Поцелуй камеры
Погожим днем 1862 года, ровно 150 лет назад, в недавно открывшееся на бульваре Капуцинок, 35 большое фотографическое ателье Гаспара-Феликса Турнашона зашла молодая женщина. 18-летней красавице, недавно закончившей Национальную консерваторию музыки и драматического искусства и дебютировавшей в расиновской «Ифигении» в Комеди Франсэз нужны были визитные фотокарточки. Ее звали Сара Бернар, его псевдоним - «Надар».
У колонны
В сущности, эти первые кадры не были выдающимися. Они даже не были особенно примечательными.
Боковой свет, стандартная поза, скованность в членах. Прическа с собранными назад курчавыми волосами, с выпущенным «хвостом» выглядит дешево и как-то чрезмерно сдержанно. Донельзя избитый прием фотографов из ателье: девушка, чья фигура неловко задрапирована в нечто с ниспадающими складками, опирается на чудовищного вида колонну из папье-маше, как и многие другие клиенты, заказывавшие Надару свои визитки в конце1850-60 гг. Эта колонна должна бы символизировать классическую строгость античного стиля, но больше была похожа на жестяной бачок для мусора. Руки худенькие – их можно было бы прикрыть, но они вопиюще обнажены.
За эти узкие локотки над юной актрисой много смеялись, и она даже ввела потом в моду, а точнее, вернула в нее, длинные «мушкетерские» перчатки. Последние натягивались выше локтя и получили гордое имя «Сара Бернар». Но пока до славы довольно далеко. Эти первые снимки так же невнятны, как и ее дебют в Комеди Франсэз, который, по словам биографа, тоже актрисы Бернар Корнелии Отис Скиннер, «не был сенсационным; он не был даже просто хорошим». Исключение – глаза. Взгляд смелый, гордый и прямой.
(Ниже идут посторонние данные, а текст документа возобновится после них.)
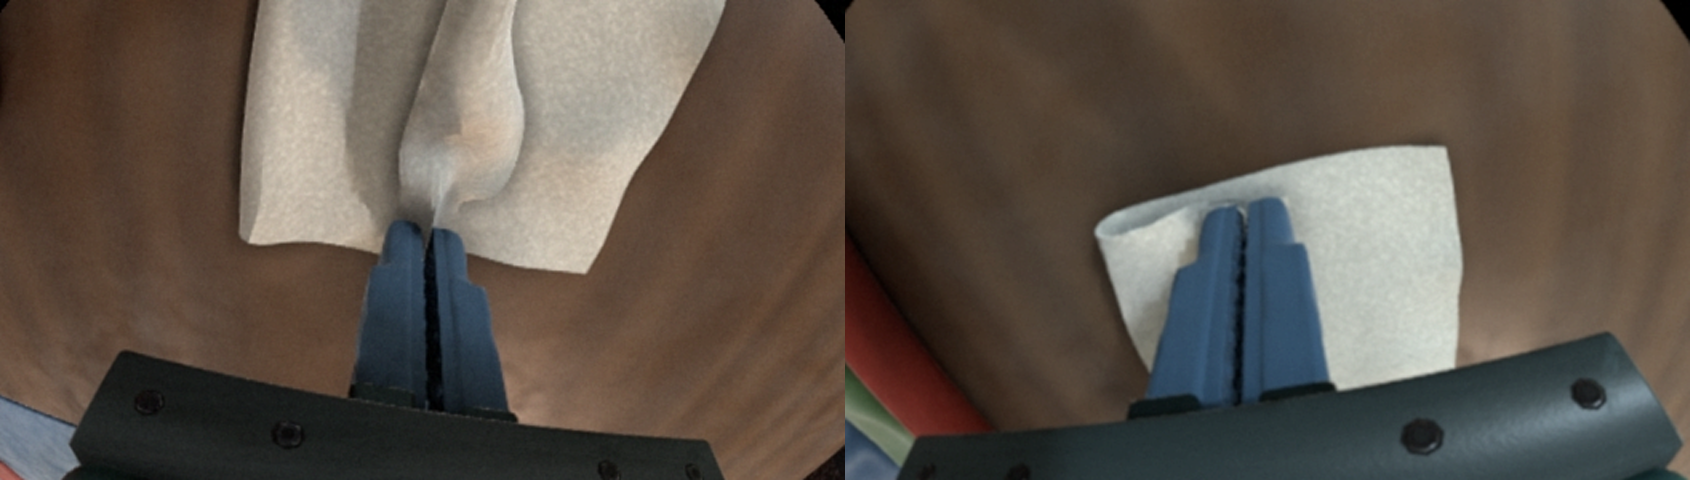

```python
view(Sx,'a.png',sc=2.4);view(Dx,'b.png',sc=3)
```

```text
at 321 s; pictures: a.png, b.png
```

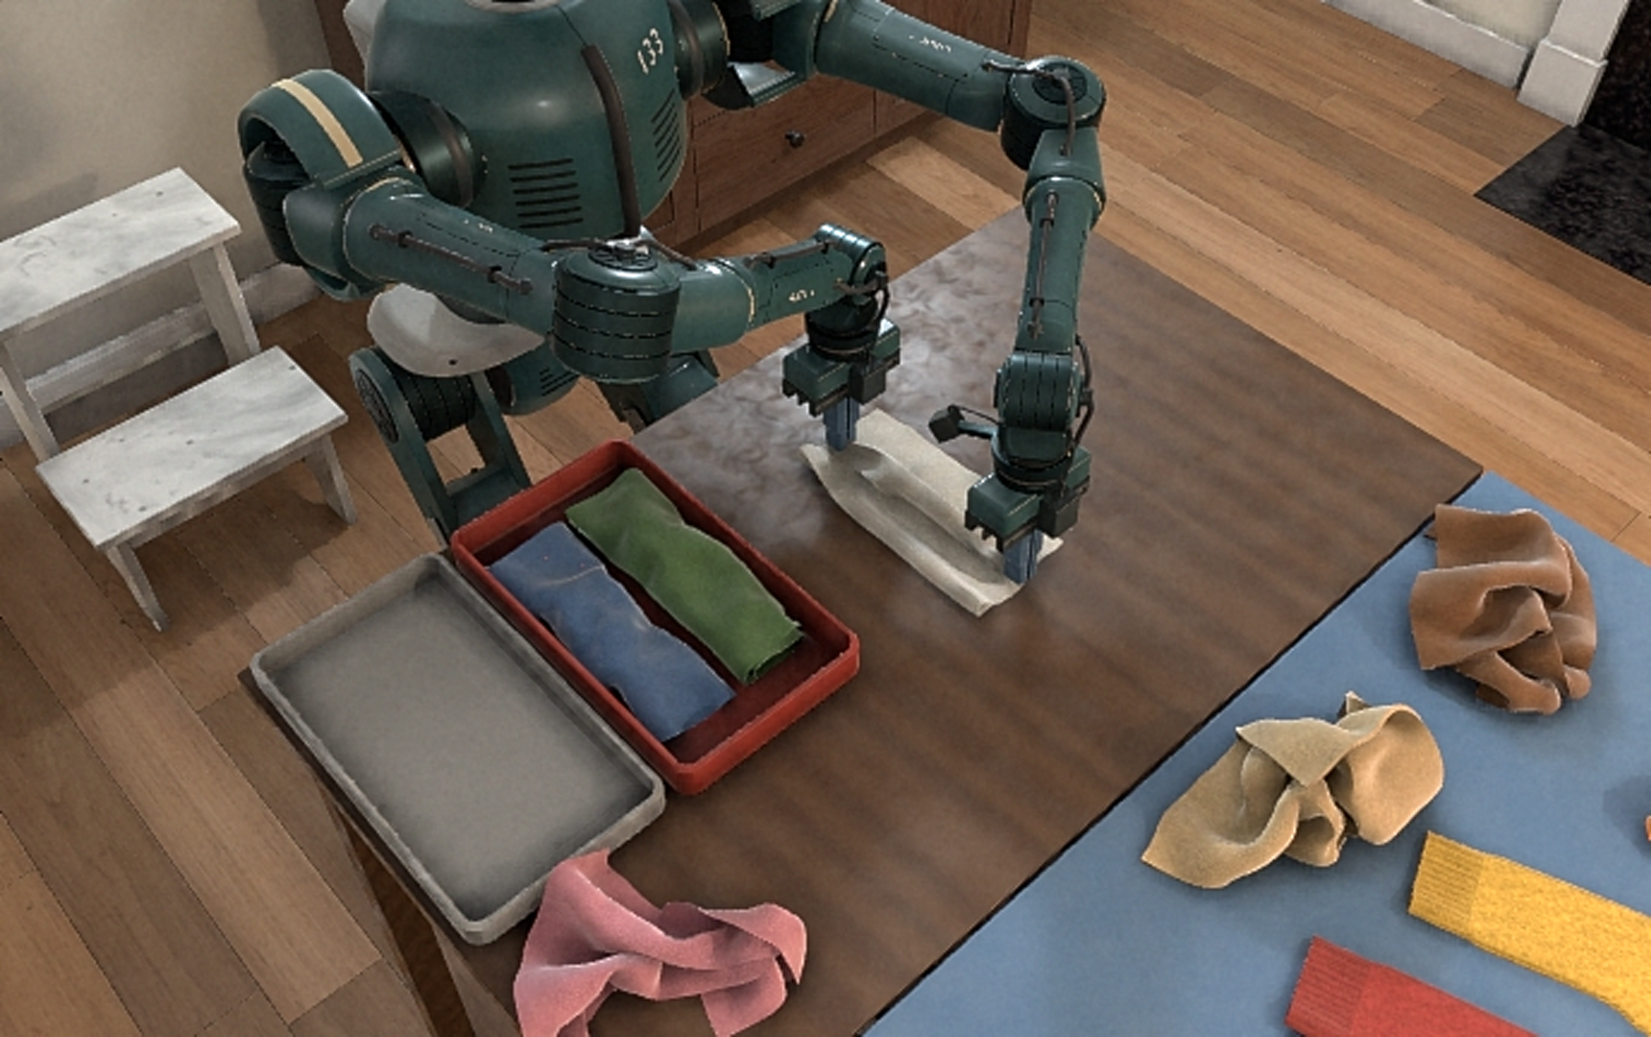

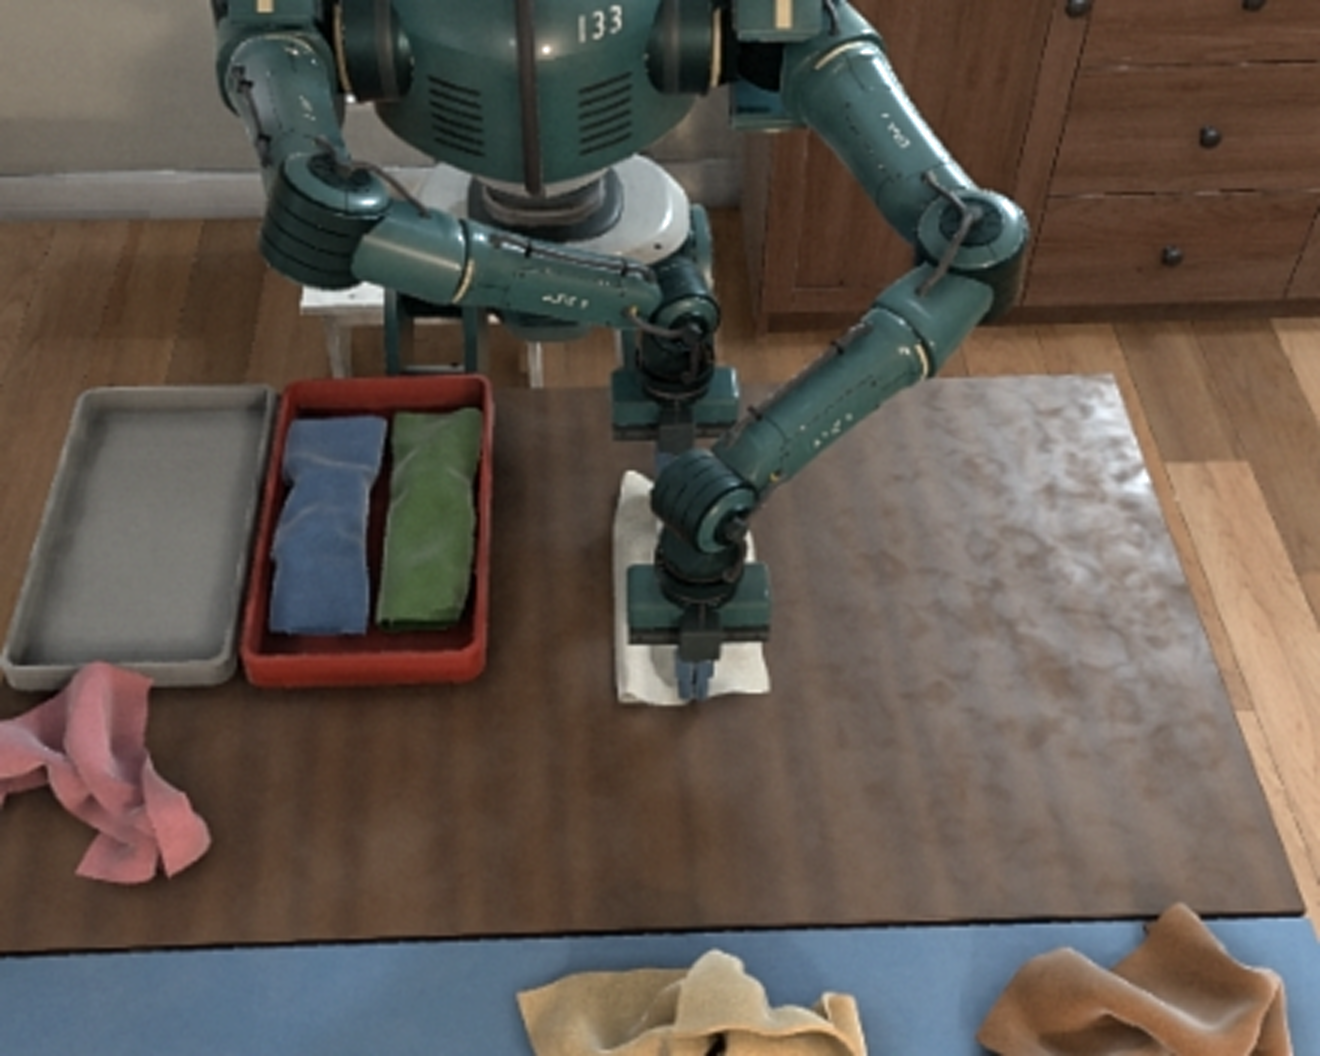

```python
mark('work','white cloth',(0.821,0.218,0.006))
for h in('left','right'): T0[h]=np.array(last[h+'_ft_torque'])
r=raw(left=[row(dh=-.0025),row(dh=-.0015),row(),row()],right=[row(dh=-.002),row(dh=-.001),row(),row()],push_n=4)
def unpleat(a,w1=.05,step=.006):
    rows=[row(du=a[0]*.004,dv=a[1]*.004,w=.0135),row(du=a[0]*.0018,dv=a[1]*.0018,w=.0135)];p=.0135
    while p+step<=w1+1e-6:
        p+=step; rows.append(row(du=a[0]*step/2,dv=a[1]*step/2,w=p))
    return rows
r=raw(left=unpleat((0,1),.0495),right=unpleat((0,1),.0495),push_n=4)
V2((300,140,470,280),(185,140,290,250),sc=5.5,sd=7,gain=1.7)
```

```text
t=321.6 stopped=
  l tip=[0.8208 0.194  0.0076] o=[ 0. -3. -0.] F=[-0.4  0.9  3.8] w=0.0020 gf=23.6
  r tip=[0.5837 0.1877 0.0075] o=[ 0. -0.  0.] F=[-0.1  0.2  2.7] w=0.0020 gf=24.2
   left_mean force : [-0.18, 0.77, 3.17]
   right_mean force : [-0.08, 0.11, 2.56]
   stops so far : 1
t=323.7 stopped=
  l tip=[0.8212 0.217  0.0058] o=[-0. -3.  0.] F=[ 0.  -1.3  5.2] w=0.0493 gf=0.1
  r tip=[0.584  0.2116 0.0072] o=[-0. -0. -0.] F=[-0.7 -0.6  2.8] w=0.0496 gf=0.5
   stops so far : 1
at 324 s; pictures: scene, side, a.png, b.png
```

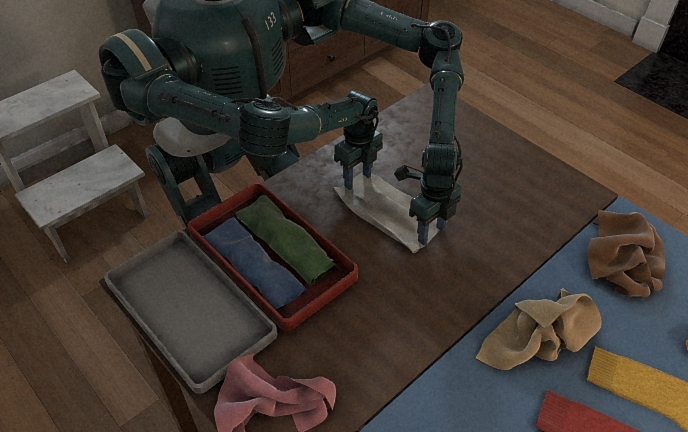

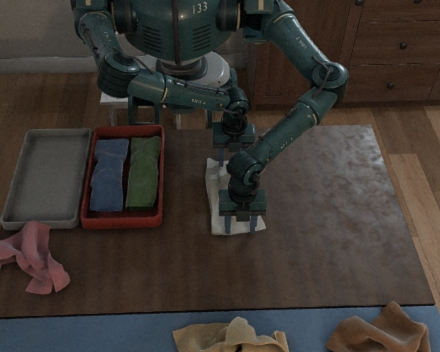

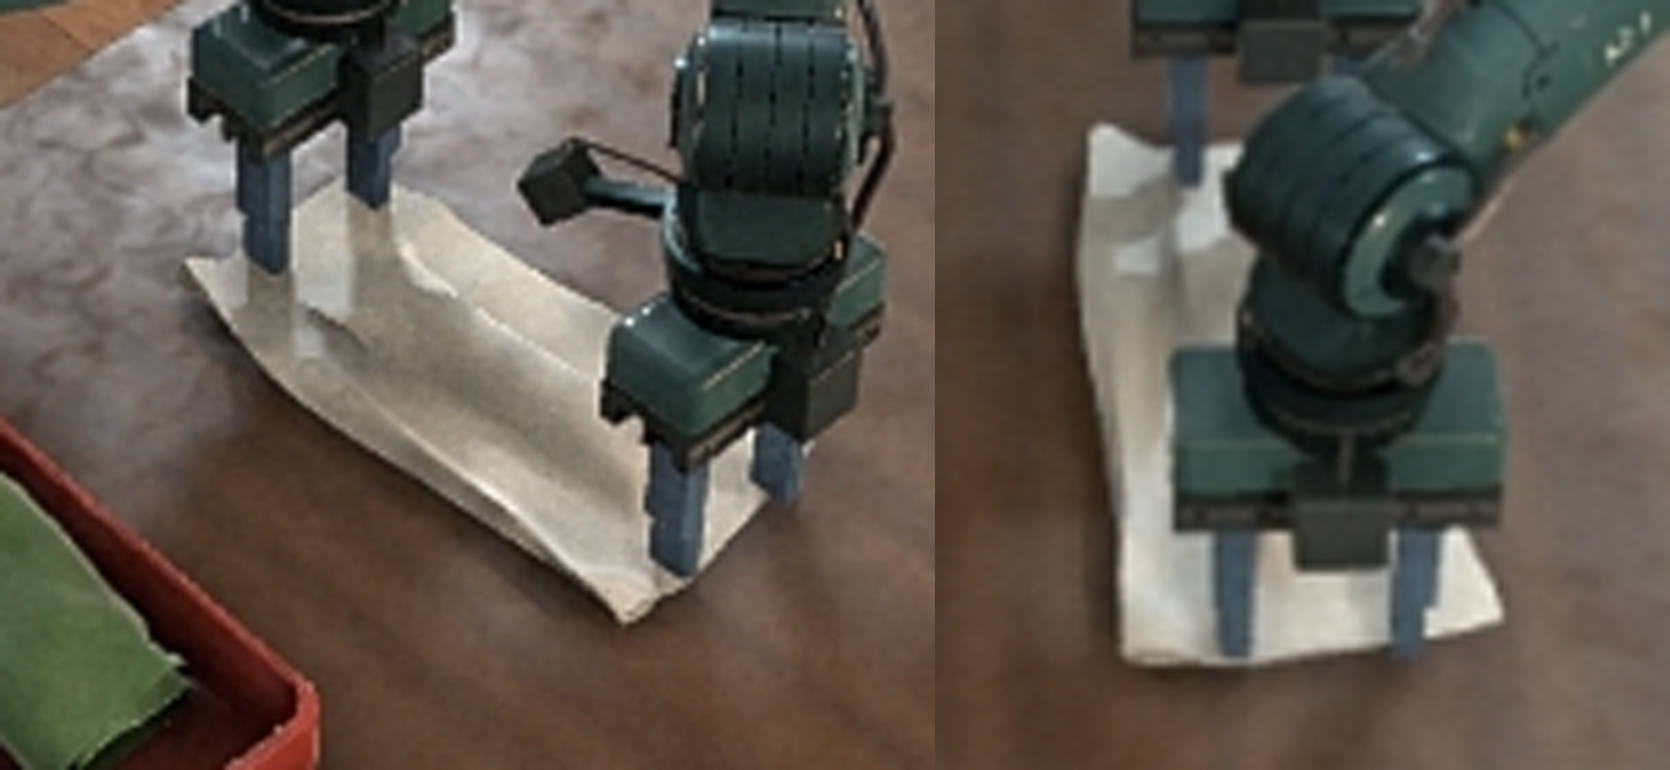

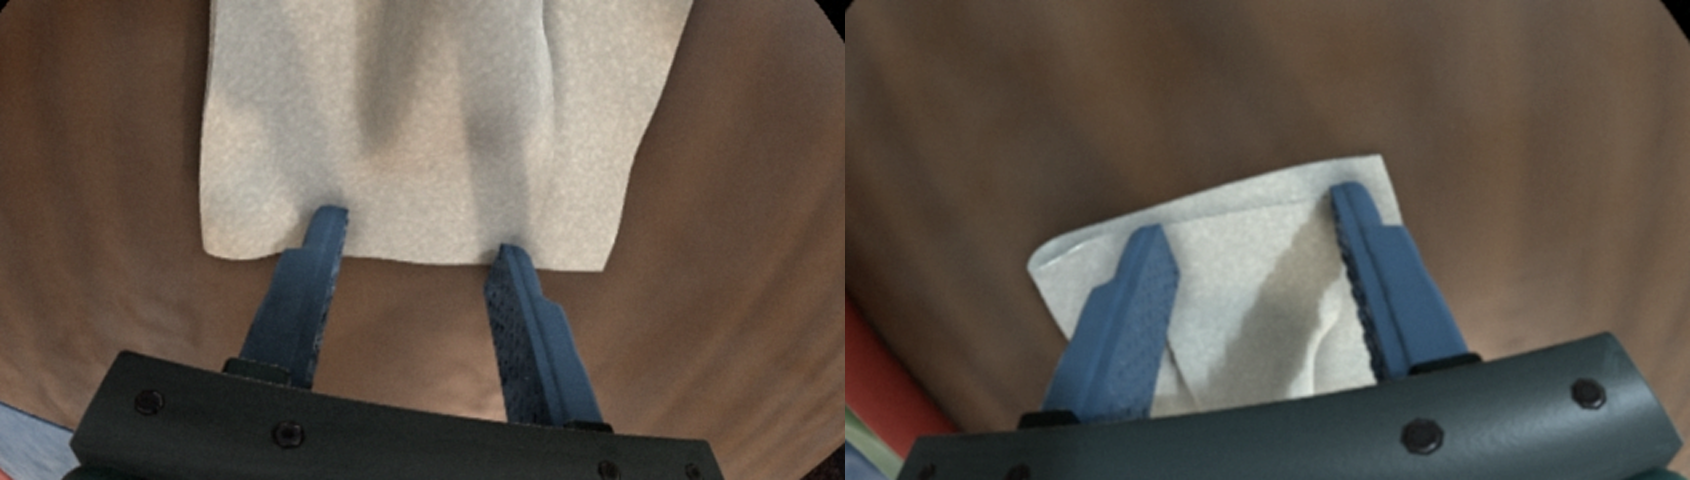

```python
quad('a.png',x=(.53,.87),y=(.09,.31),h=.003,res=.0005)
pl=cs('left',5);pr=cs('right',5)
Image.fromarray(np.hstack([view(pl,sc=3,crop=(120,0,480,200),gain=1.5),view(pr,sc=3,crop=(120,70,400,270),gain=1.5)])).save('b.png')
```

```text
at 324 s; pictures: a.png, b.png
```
Впрочем, мы даже не знаем, делал ли Надар эти снимки сам. К 1862 году он-то был уже знаменитостью. Романист, драматург, издатель, любимец богемы и Больших Бульваров. Журналист и карикатурист, создатель «Пантеона Надара», собрания около трех сотен шаржев-литографий на французских знаменитостей. Большой поклонник века прогресса и технологий. Аэронавт, сделавший в 1858 первую в мире фотографию земли с воздуха – с борта воздушного шара (а в 1861 – снимки катакомб Парижа при искусственном освещении); позже, во время Франко-прусской войны, он стал главой особой военной бригады воздухоплавателей. Убежденный республиканец и участник движения за освобождение Польши – в паспорте, с которым он туда уехал, фотограф значился как «Надарский». Друг Шарля Бодлера и Жюля Верна: первый называл Надара «самым удивительным воплощением витальности и жизненной силы», последний вывел его в двух своих романах о полете на Луну под именем Мишеля Ардана.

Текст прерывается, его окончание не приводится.